Le fonctionnaire qui dit non: Pascal Gobry: 45 ans, secrétaire général du
Syndicat des hauts fonctionnaires, membre de l’Institut des actuaires (qui
réunit les spécialistes des retraites), ancien maître de conférences de
comptabilité nationale à l’ENA, statisticien (il a été administrateur de
l’Insee), il a enseigné pendant sept ans à Paris-Dauphine la prévision sur
les marchés financiers. Avant de réserver son temps au syndicalisme et à la
défense des fonctionnaires, sa dernière fonction dans l’État fut conseiller
à l’ambassade de France à Moscou. Comme fonctionnaire des Finances, il fut
entre autres rapporteur spécial à la Commission des opérations de Bourse
(COB), chef du bureau des Études économiques et du Plan au ministère de
l’Équipement, conseiller à la direction du Trésor pour les questions de
marchés financiers, chargé de mission à la Banque de France.
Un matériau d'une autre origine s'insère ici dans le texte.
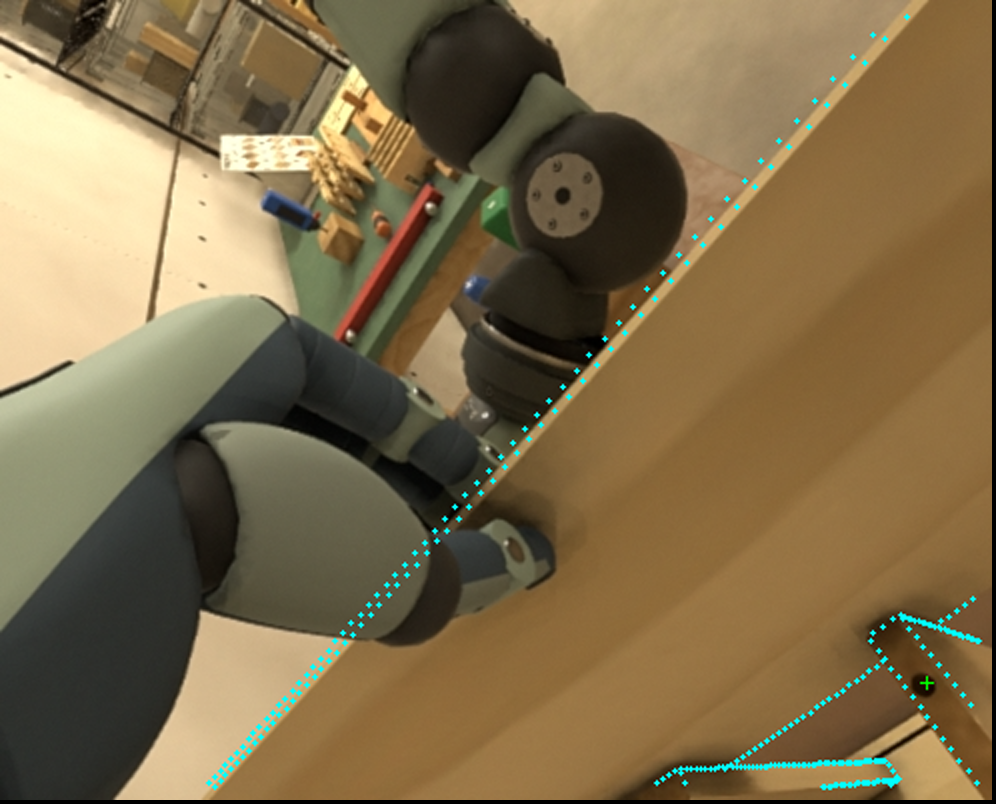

Il a commencé
sa carrière à l’Insee, en travaillant sur les statistiques financières trois
ans sous les ordres du directeur général Edmond Malinvaud. Il est l’auteur
de plusieurs ouvrages et articles sur la réforme des retraites et de l’État.
Son enquête sur la politique du handicap en France, parue en novembre 2002
au Cherche Midi, a fait grand bruit. Son Que-sais-je ? «Les indices
boursiers et les marchés d’indice boursier» fait référence.